7/25/23

rubbings

A V.I.P. among the influencers of my life is having a birthday soon. I saw the reminder and began thinking of how my life would be different if I had never met this person. I would still have the same parents I had, and I would still have lived in all the places that I have lived while growing up. I would have worn the same styles, went to the same schools, driven the same vehicles, and been that same wild dorky kid. The trappings would all be the same. But because I met this person at just the time I did, it made such on impact as to result in a sort of delayed influence. There was an initial "Wow! Cool person taking an interest in me," effect. But there was a seed planted in the garden of my heart that grew into a passion that has become the most noteable color of my life. There was a gifting inside that 7 year old me, but it took a 17 year old kid and his musical, eternity focused family to expose and ignite that gifting.

There were others, progressively, through the formative years and into adolescence and adulthood, whose trajectory, focus, and passions rubbed mine and tinted the hue of the primary palette God is using in rendering this idea to the world: me. We are all His original ideas, you see, masterpieces.  I am but one among His host of masterpieces. There was a sunday school teacher at my grandma's church, Ms Linda, who took my questions, answers, and far-fetched rantings and somehow twisted them into the lesson she was teaching. Of all the adults in my early years, the list is short of those I felt at perfect ease around; she was one, as well as my kindergarten teacher, Ms Spencer. Grandma Burke was one, too.  

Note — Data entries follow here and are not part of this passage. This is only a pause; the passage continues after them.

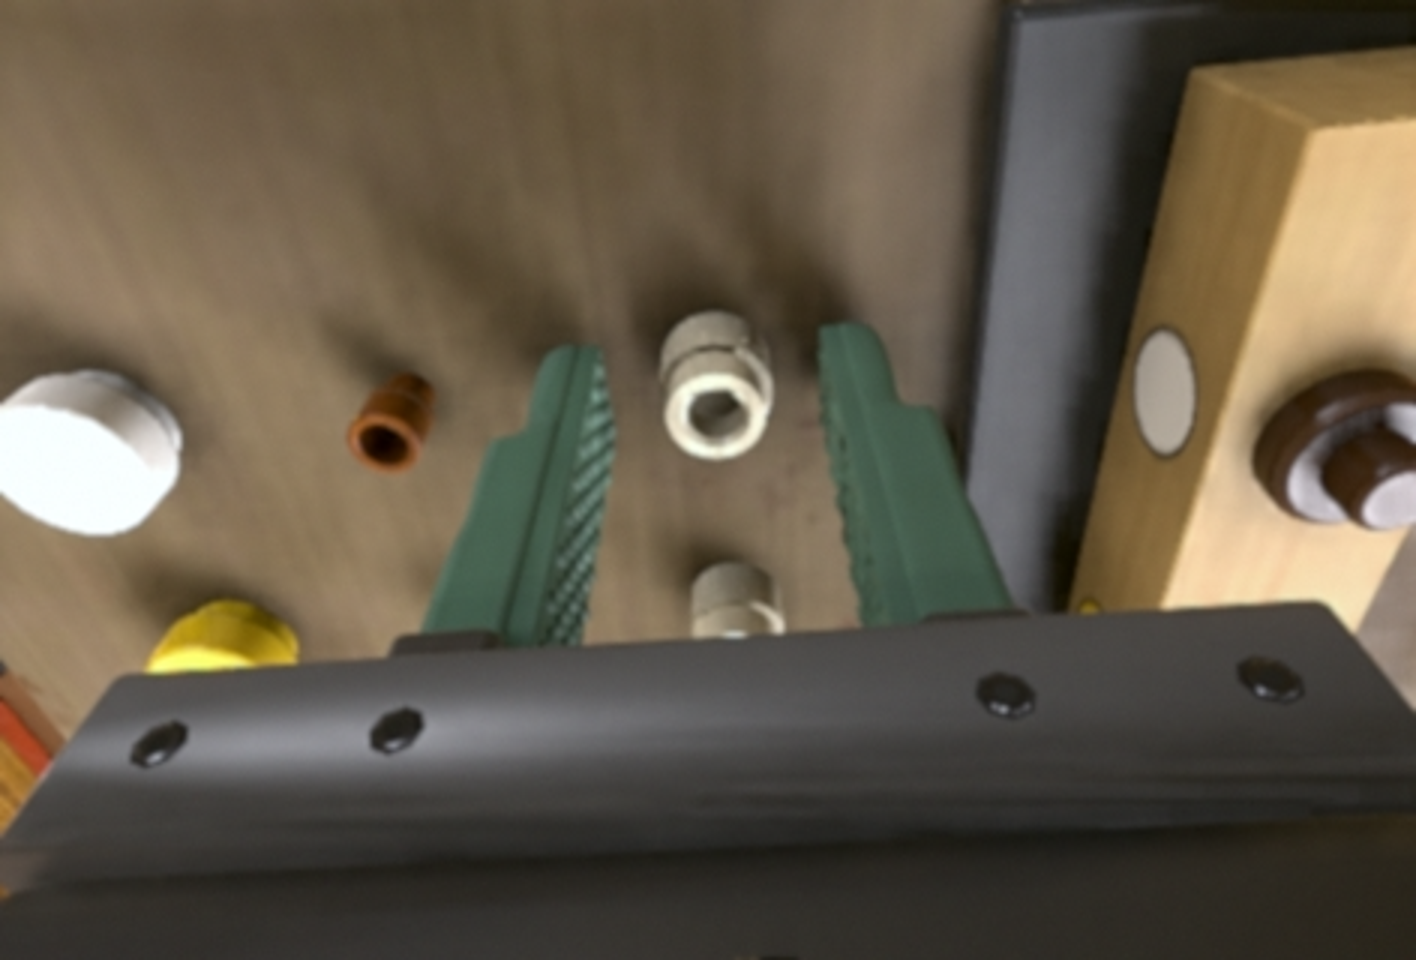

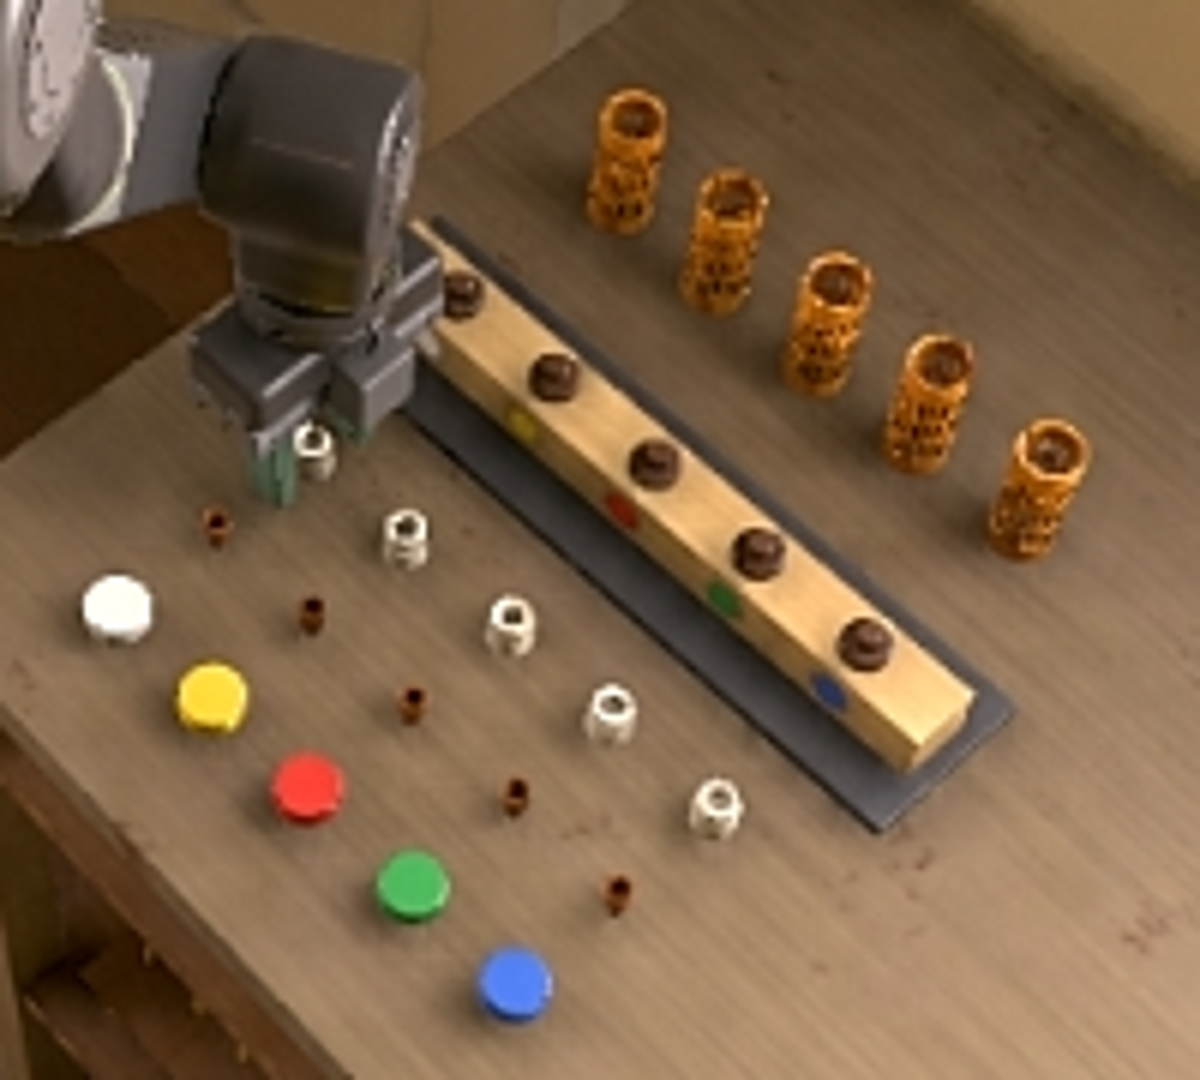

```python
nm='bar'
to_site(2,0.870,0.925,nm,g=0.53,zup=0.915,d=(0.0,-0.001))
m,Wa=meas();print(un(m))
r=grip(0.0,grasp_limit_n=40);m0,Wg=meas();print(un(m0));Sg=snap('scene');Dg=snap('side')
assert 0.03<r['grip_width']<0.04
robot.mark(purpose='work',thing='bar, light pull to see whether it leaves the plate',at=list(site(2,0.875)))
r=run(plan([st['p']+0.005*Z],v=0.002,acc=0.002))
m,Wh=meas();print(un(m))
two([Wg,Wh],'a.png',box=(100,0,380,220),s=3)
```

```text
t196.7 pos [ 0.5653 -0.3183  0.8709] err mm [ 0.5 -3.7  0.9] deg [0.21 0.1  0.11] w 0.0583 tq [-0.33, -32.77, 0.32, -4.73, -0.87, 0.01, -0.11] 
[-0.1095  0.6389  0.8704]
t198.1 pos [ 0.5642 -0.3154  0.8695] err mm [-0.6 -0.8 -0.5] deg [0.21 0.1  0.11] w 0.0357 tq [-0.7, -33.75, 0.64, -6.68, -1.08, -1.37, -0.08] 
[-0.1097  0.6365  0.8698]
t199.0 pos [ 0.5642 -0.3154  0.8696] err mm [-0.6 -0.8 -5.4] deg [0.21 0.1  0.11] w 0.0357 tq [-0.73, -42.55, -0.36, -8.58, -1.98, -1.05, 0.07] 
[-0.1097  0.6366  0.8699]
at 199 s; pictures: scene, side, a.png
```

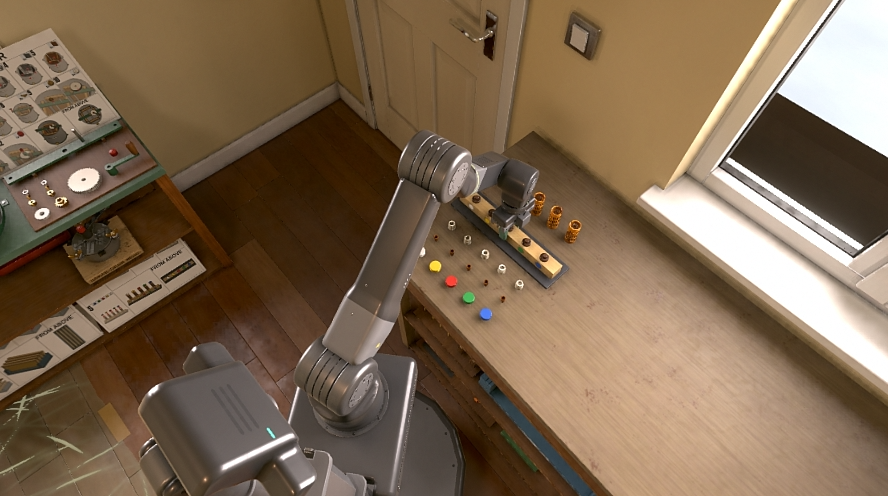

My 4th grade teacher, Mr Roberts' bible teaching has stuck with me and influenced my direction in life. My 6th grade teacher, Mrs. Stiller taught me to think about what it means to "not waste your life." I see now that some of her remarks, her "rubbings" came straight from some ancient Stoic philosophers, whom I read much later in life, which I value. Mr. Sigmund, my jr. high shop teacher told us to develop an interest in people.  I have worn the wheels off that one.  There were pastors, youth pastors, high school teachers, a close friend's dad, a close friend's mom, aunts, uncles, cousins, my parents, in-laws, my wonderful wife and sons etc. And because I spent time with these people, because they saw something worthy, unique, or lacking in me and encouraged me, and because they won my respect and admiration, rubbing shoulders with these masterpieces of God, I count it a blessing and a privilege. 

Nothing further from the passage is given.